In short, I´m a week behind work scedule. But hey, that doesn´t change much about the fact that I can release my comic book in January/February 2022. It still makes me grumpy.

But lets talk about why I didnt made it in time and the new plan shall we?


Honestly my flow was terrible in the last few days, the last 2 weeks. I´m happy to got it back now, but then I was troubeling. I was thinking, I´m still sometimes thinking, that I dont have a good enough style, it´s only a too detailed version of what an actual comic should look like. I´m also troubled because I always think I´ll never finish, like so many stories before. It´s like a sea of doubts which overwelmed me, blocked me while creating.

Besides that, I also got some changing in the process of printing, there are some new details which arrived and didn´t thought of, like go over the lines of the comic. Not only by myself, someone native. So I´ll include this too... at least I want to make it properly. And so on...

It bothers me but I cant do a thing besides fix the problem and just go on, the problem is I gotta find the peace with myself.


So lets go for the new plan.

I´m still working on the ending pages and some corrections in the first ones. until the 20/21 I´ll be still working on them, included the computerwork. So in the week of the 22-28 November, the comic will go into the printing process. And around the 29/30 of November I´ll start the new Kickstartercampaign. This time with more sources of promotion, more knowledge and maybe you as the reader for help.

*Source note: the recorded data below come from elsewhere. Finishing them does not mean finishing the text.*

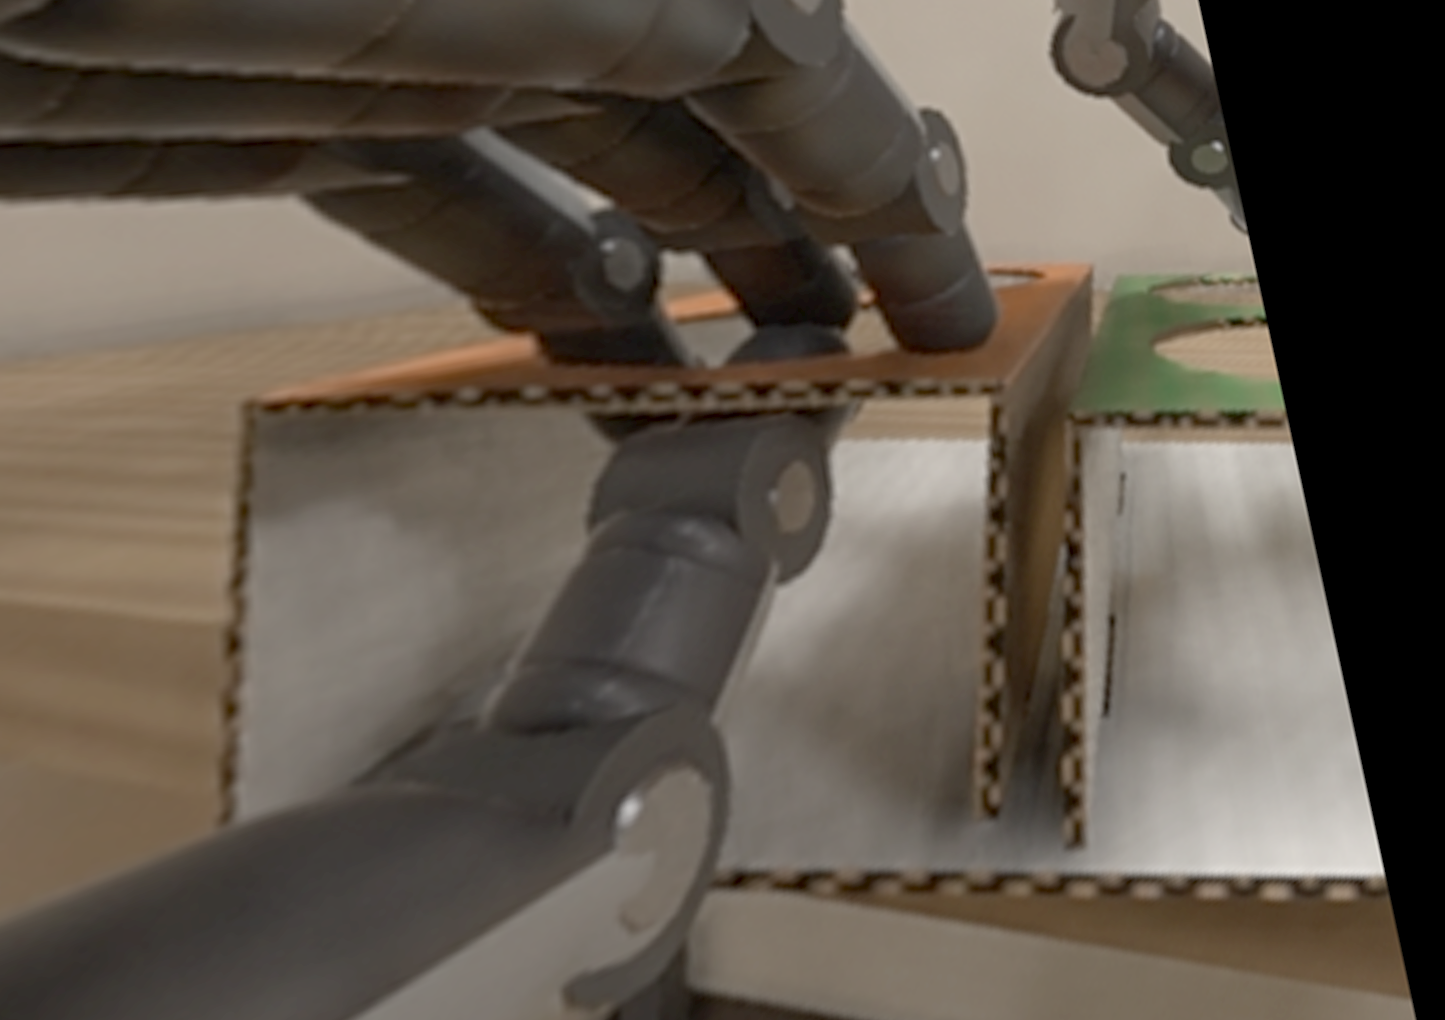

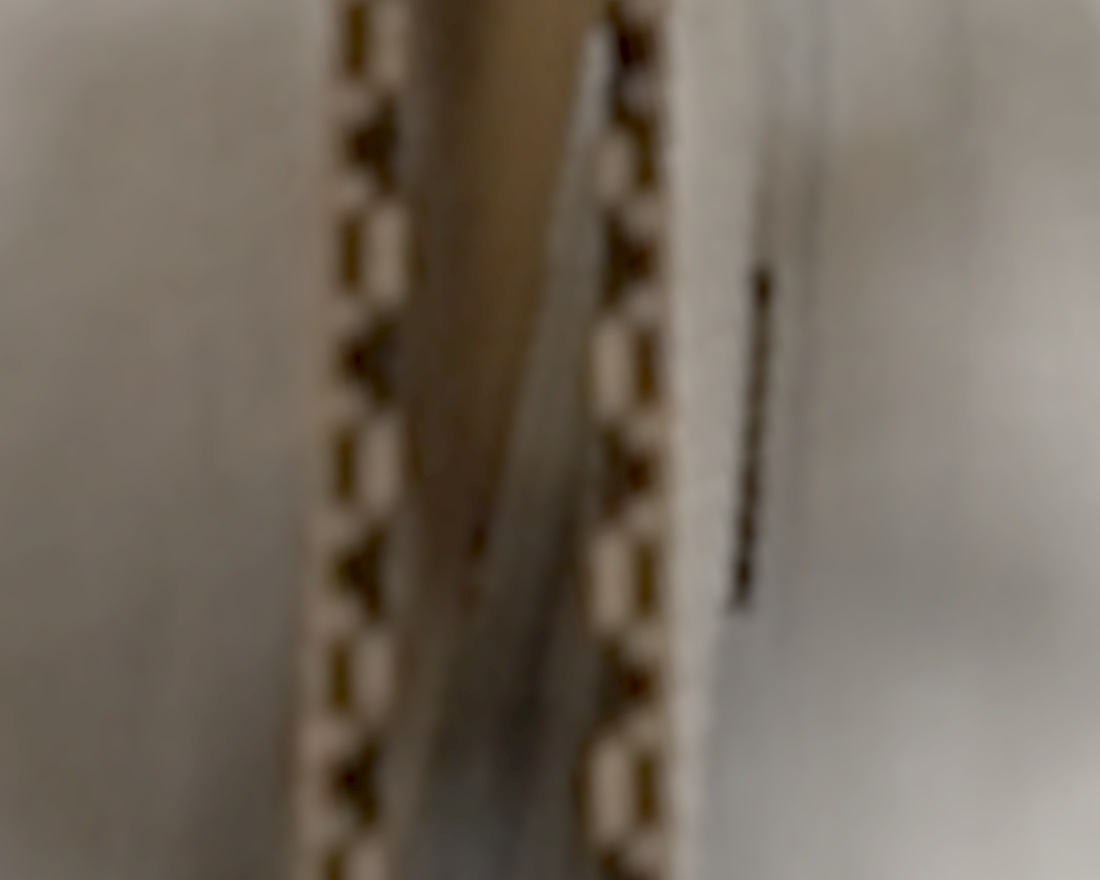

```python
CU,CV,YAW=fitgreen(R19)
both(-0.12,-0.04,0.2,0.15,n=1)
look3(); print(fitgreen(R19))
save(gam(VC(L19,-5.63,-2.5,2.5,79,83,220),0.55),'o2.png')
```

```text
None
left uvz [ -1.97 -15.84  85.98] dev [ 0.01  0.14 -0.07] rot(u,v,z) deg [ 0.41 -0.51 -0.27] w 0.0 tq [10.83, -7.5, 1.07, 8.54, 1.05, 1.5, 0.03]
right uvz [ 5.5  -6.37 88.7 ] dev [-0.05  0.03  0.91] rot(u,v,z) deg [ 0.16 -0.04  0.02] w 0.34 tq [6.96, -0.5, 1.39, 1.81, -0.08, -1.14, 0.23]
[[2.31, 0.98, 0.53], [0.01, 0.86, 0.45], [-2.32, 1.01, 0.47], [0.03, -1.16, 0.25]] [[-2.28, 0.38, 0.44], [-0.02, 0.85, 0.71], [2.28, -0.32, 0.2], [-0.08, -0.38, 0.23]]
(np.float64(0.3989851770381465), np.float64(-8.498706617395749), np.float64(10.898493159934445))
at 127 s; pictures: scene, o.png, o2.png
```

I also planned to write a bit more about my comics phylosopy in general, some of my creative and expanding process, what I´m thinking for certain characters... I´ll see about this, it would be nice to do but only when I´m finished with everything else and I´ll try to not give everything away so you as a reader come to your own conclusions by yourself.





That´s it, sounds easy right? Well ask me again in 2 weeks when I´m struggling again. No, I´m sorry. But sometimes I worry too much and do too less to calm my mind about it.

But I´m still looking forward, to make this project gonna work and finally hold the comic in physical form, as a book.